Many flower visiting beetles have hairy bodies where pollen grains attach aiding in the pollination of flowers. They often show a preference for white, cream or green colored flowers, with a strong, fruity or fermenting odor. The hard wings (elytra) provide some protection to beetles while they visit flowers. They are not easily scared off by other flower-visiting insects and will spend several minutes on a flower feeding on floral resources.
Locust Borer Beetle, Megacyllene robiniae
Locust borer beetles feed on pollen and are found on many goldenrod species in late summer. A possible survival strategy is to mimic wasps with black and yellow coloring, a good bird deterrent. The larvae of this beetle excavate tunnels in the wood of black locust trees (Robinia pseudoacacia).
Blister Beetles, Nemognatha spp.
These blister beetles are common on black-eyed susans, often feeding on nectar. They have strange looking mouthparts consisting of long maxillae that they use to suck nectar, they can also feed on pollen with their mandibles. Females lay their eggs on flowers, when the larvae hatch, they attach themselves to visiting bees and are carried back to the bee nests. The beetle larvae kill the bee larvae and consume the bee provisions of pollen and nectar.
Fire-Colored Beetles, Pedilus spp.
Fire-colored beetles are common flower-visitors in the spring. Larvae feed on fungi in decaying wood. Look for these beetles on flowers near woods often where blister beetles occur. Male fire-colored beetles will climb onto blister beetles, prompting them to release cantharidin, a defensive chemical. The male fire-colored beetles then lick the cantharidin off the blister beetle and use the chemical to attract females. When the male beetles mate with females, the cantharidin is transferred to the female. Her eggs are coated with cantharidin which helps protect them from predation.
PREDATION (BENEFICIAL INSECTS)
Soldier Beetles, Family Cantharidae
Soldier beetles visit flowers for pollen and nectar, they are very common in mid- to late-summer.Their narrow head, thorax, and maxillary tongue allow them to access flower nectar in fairly deep flower corollas.Considered a beneficial insect, soldier beetle larvae feed on aphids, fly larvae, small caterpillars, beetle larvae and grasshopper eggs. Some adults in this family also feed on aphids. One defense mechanism of soldier beetles is to secrete a chemical compound so they are unpalatable to predators.
Ladybird Beetles, Cycloneda spp.
Both adults and larvae feed on soft-bodied insects (mainly aphids) and are utilized in the biological control of aphids. Females can consume hundreds of aphids before laying eggs. These beetles overwinter in groupings as adults and emerge in spring. Look for ladybird beetle eggs laid near aphid clusters, often under the flowerheads.
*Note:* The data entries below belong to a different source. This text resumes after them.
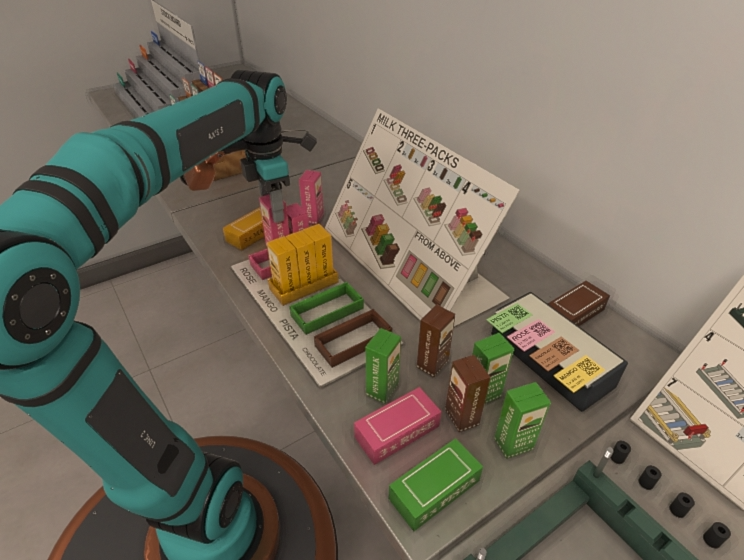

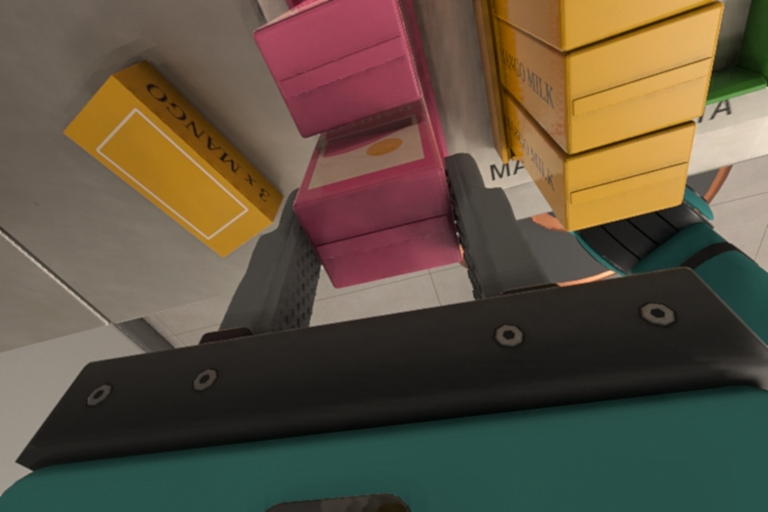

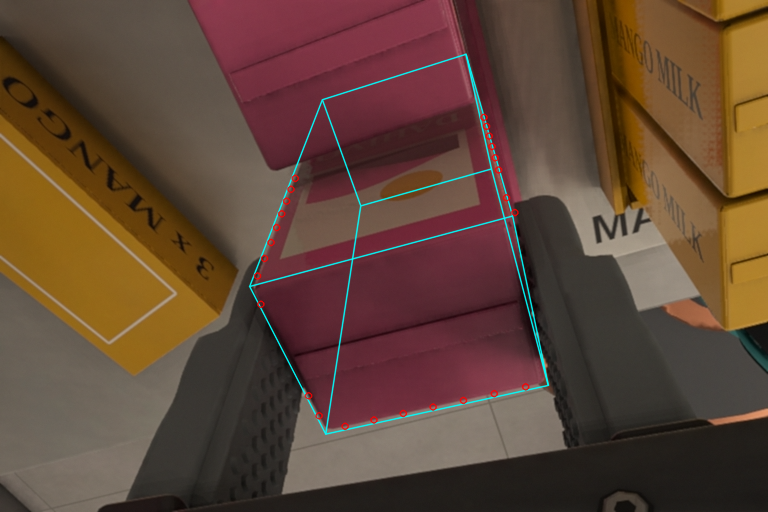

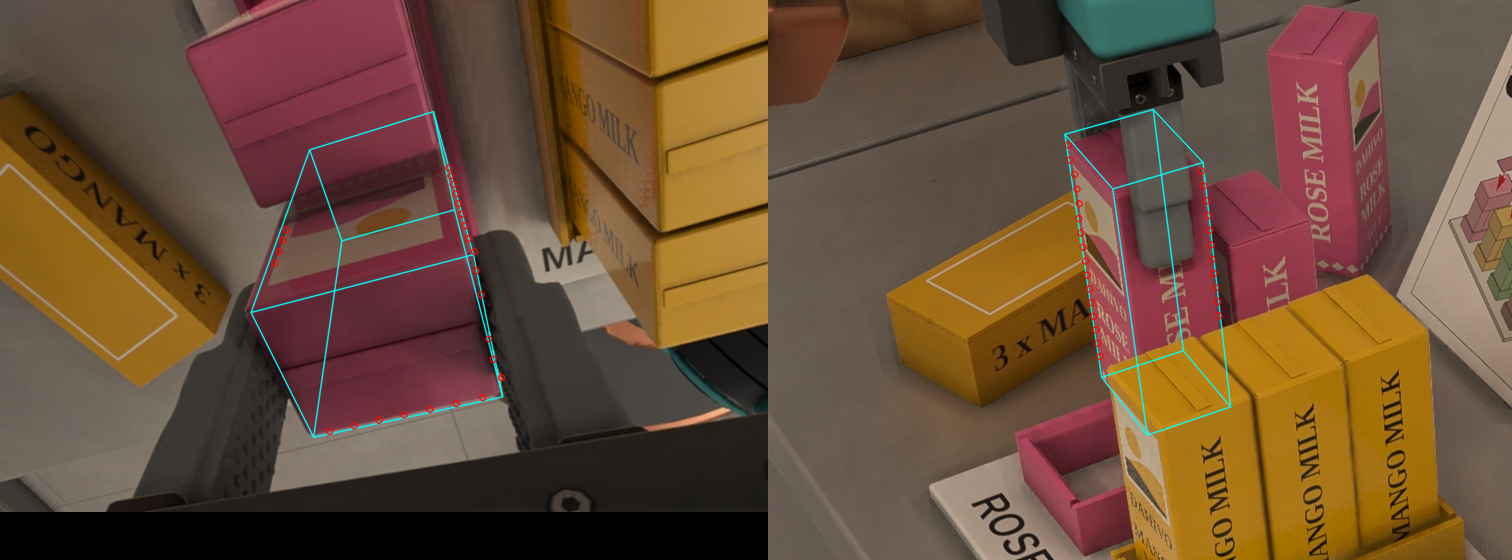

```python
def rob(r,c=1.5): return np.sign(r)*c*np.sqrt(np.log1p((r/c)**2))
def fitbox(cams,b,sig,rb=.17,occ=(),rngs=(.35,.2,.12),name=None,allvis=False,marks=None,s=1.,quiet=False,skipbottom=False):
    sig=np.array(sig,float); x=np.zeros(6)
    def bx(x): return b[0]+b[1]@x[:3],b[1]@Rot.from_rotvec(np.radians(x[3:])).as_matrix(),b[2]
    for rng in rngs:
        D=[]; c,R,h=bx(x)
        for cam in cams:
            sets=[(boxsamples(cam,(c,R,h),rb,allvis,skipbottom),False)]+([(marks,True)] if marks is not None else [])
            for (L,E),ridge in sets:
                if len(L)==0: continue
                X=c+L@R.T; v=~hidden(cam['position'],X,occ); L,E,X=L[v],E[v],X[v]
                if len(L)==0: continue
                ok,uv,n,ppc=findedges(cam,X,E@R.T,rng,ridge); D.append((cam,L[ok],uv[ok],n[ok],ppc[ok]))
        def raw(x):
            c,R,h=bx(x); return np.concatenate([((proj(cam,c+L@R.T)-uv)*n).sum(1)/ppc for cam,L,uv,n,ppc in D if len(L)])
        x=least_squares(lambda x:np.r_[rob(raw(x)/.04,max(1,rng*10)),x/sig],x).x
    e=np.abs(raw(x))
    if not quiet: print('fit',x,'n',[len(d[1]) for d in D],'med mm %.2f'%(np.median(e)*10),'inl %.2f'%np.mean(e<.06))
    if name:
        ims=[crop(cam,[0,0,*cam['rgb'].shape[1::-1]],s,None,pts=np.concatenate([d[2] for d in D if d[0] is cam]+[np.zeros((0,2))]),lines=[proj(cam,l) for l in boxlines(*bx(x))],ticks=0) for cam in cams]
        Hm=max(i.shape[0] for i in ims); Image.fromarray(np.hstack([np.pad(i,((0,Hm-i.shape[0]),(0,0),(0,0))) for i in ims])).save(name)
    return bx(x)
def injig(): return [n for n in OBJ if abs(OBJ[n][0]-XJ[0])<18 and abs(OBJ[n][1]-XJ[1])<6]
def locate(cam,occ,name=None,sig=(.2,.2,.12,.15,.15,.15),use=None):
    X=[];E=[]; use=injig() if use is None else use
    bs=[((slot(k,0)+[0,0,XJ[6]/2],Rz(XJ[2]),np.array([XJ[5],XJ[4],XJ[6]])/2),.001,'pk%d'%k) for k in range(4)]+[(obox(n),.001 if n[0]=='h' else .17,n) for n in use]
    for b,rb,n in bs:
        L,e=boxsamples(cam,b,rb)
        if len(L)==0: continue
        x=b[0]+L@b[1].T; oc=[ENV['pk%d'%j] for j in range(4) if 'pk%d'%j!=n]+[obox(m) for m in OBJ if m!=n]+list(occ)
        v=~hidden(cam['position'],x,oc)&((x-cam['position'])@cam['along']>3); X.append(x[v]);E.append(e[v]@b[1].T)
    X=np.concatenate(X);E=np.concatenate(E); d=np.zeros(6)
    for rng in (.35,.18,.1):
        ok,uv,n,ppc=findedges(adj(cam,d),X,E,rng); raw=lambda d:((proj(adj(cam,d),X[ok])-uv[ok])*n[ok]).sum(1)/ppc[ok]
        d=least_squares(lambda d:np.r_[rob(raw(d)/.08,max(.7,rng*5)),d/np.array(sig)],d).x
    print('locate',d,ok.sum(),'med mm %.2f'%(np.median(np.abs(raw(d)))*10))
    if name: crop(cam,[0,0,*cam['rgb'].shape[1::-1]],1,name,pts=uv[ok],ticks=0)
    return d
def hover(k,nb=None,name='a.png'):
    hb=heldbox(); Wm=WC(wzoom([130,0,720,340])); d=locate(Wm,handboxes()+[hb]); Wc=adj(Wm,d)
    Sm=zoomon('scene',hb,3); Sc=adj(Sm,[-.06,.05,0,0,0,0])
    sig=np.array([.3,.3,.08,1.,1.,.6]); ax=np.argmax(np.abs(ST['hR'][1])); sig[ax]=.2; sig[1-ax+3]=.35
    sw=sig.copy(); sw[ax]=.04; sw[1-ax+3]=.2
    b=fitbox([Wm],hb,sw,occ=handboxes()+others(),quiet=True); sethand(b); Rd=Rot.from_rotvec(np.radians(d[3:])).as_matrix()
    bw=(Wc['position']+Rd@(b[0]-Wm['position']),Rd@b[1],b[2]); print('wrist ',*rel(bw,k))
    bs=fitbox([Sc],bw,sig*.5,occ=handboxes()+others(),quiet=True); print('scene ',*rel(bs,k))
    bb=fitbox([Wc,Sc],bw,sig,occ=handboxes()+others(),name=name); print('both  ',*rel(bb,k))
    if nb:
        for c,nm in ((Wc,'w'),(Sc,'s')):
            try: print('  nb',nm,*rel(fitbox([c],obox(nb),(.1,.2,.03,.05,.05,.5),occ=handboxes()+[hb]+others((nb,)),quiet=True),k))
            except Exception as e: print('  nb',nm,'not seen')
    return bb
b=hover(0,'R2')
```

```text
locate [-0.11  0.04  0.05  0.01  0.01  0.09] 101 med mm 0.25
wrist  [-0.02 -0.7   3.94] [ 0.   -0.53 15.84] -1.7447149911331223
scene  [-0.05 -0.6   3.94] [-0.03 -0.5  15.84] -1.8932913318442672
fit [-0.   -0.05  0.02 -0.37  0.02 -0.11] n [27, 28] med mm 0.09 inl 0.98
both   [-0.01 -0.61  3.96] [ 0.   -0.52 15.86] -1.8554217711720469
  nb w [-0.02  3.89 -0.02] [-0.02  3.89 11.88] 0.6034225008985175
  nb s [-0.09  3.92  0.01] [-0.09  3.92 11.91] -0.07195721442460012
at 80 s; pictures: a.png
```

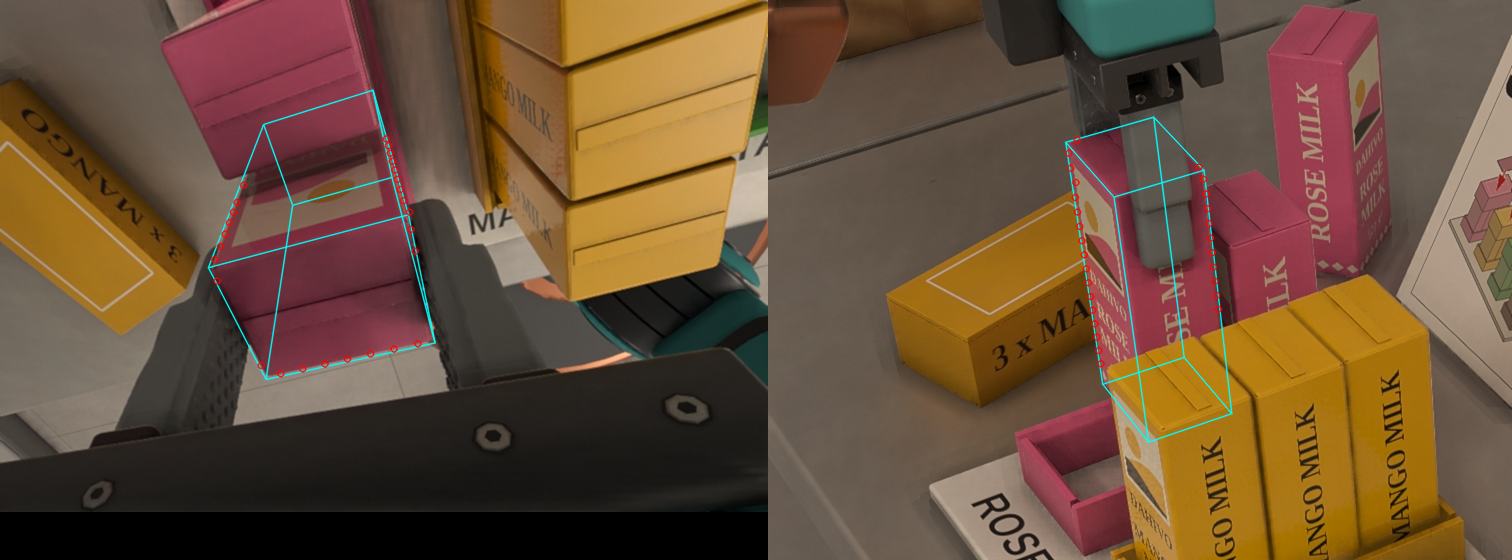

Wedge Shaped Beetle, Macrosiagon limbatum
A distinctive, triangular-shaped small beetle. Both male and female wedge-shaped beetles are found on native plants visited by wasps (and bees), where the female lays her eggs on the foliage. When an egg hatches the tiny first stage larva attaches itself to a visiting wasp or bee. The host carries it back to its nest where the beetle larva burrow into the host larva and live as an internal parasite.The developing wedge-shaped beetle larva continues to consume its host from the inside and eventually emerges from the host body. It then proceeds to feed on the host from the outside until the host dies.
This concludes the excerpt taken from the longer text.